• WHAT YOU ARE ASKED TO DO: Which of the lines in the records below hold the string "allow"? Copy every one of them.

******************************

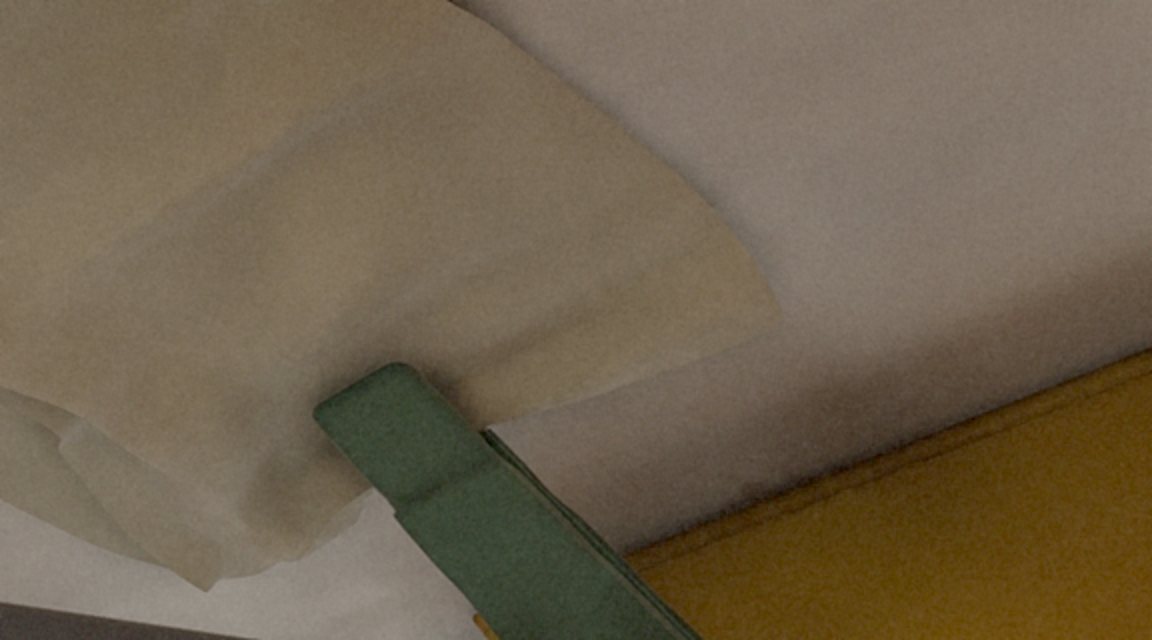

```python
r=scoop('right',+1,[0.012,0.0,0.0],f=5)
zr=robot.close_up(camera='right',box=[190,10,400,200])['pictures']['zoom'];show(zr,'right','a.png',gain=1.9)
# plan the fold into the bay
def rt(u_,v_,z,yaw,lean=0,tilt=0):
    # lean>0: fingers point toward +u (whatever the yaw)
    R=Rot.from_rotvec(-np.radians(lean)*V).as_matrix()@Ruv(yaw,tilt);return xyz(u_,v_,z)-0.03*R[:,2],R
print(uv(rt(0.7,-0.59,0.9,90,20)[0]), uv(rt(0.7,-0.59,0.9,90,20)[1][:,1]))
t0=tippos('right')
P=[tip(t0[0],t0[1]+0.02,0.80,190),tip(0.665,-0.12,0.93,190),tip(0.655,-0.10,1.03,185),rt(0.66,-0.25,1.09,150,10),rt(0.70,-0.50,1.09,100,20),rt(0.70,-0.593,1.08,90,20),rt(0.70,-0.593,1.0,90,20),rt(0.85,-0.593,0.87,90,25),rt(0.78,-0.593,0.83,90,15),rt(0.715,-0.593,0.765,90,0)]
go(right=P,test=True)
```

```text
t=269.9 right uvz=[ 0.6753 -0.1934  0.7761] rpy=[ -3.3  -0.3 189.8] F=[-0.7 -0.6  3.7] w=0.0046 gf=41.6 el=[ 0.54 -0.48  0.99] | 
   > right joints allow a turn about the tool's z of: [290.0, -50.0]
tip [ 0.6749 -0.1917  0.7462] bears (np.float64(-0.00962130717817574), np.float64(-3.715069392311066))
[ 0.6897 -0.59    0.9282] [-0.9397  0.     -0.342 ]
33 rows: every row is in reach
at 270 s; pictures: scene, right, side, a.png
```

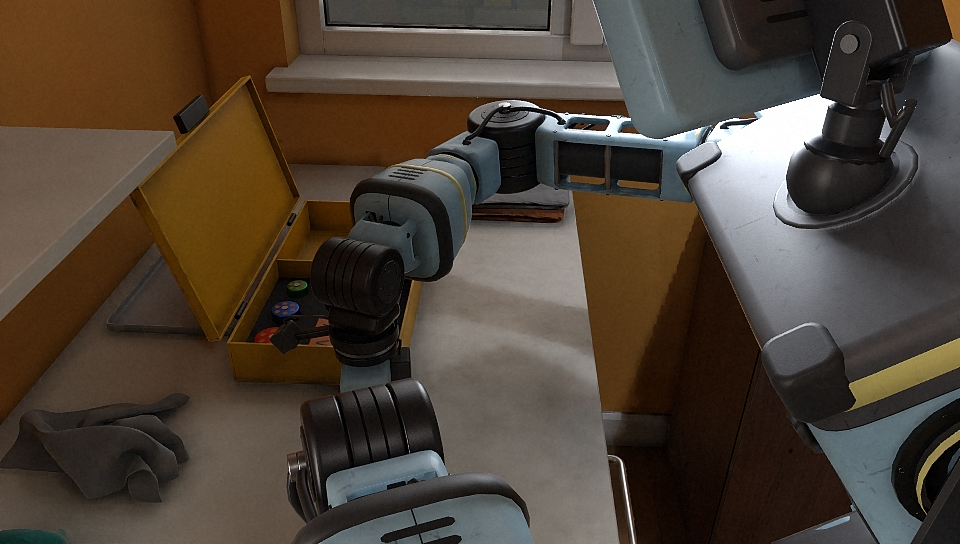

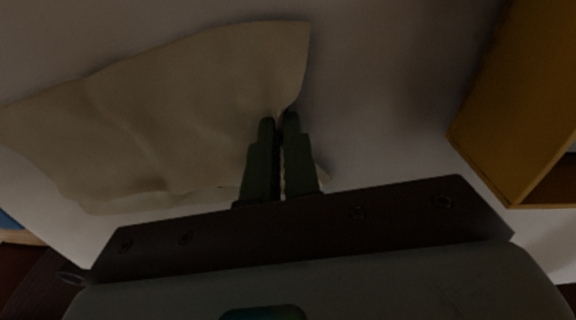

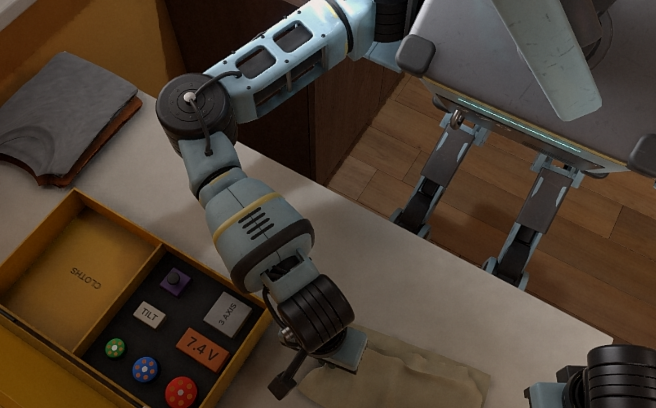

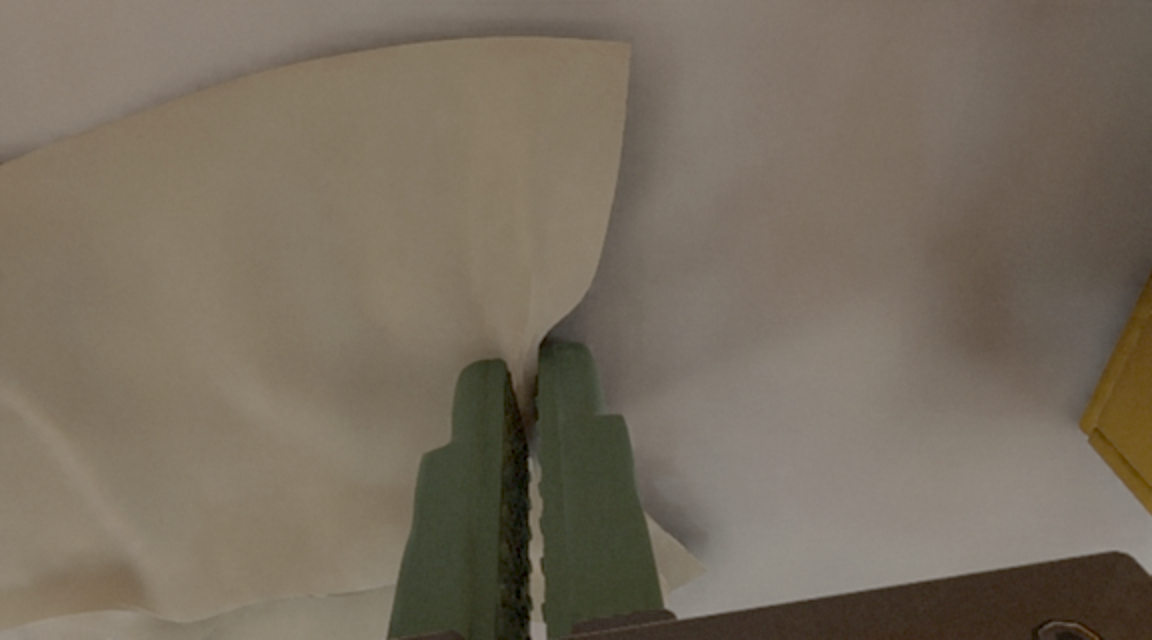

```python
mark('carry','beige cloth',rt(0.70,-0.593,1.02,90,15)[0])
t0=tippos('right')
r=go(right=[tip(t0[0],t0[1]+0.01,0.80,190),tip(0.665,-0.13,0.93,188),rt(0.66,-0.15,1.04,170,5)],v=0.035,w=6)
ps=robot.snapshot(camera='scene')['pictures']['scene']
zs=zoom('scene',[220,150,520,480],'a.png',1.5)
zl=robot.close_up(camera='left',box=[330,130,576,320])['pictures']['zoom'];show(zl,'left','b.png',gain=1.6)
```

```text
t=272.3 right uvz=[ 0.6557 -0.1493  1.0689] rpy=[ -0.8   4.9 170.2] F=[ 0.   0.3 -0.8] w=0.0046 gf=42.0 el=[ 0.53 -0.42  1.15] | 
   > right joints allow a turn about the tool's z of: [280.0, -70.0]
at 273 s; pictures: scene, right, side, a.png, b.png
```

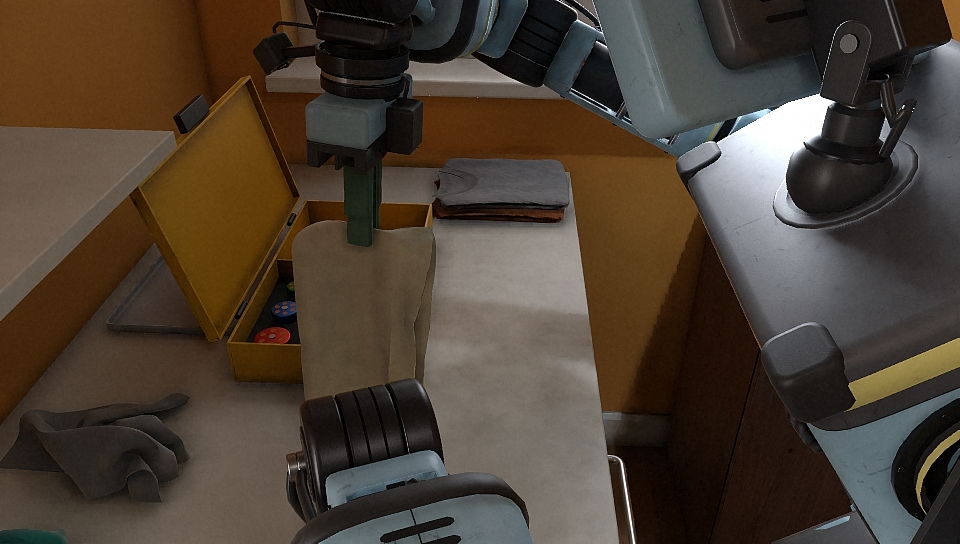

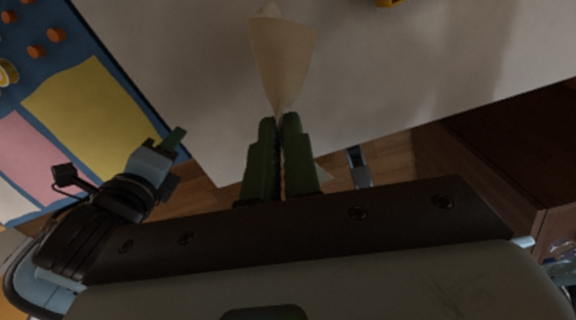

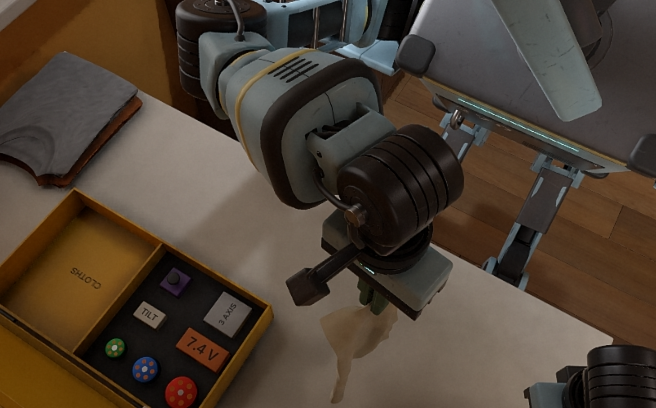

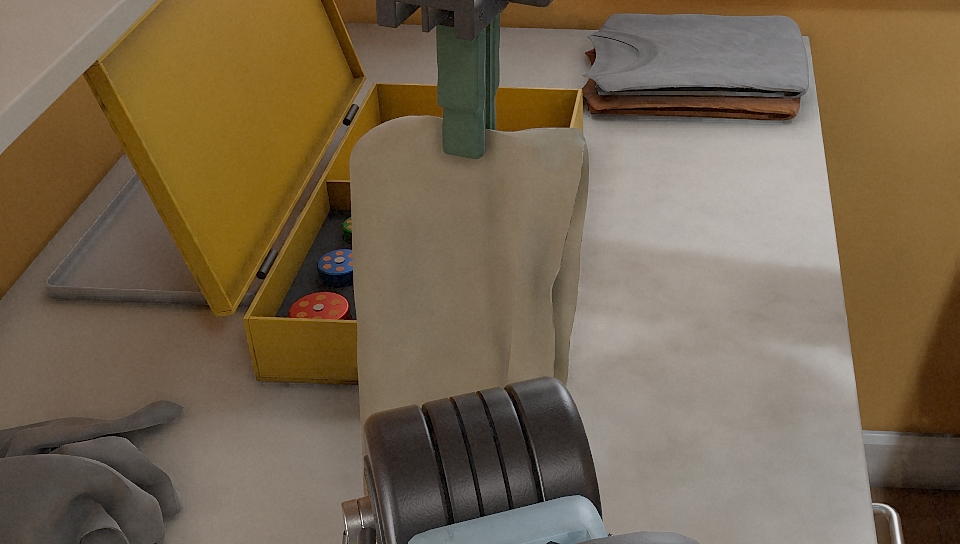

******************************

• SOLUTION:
   > right joints allow a turn about the tool's z of: [290.0, -50.0]
   > right joints allow a turn about the tool's z of: [280.0, -70.0]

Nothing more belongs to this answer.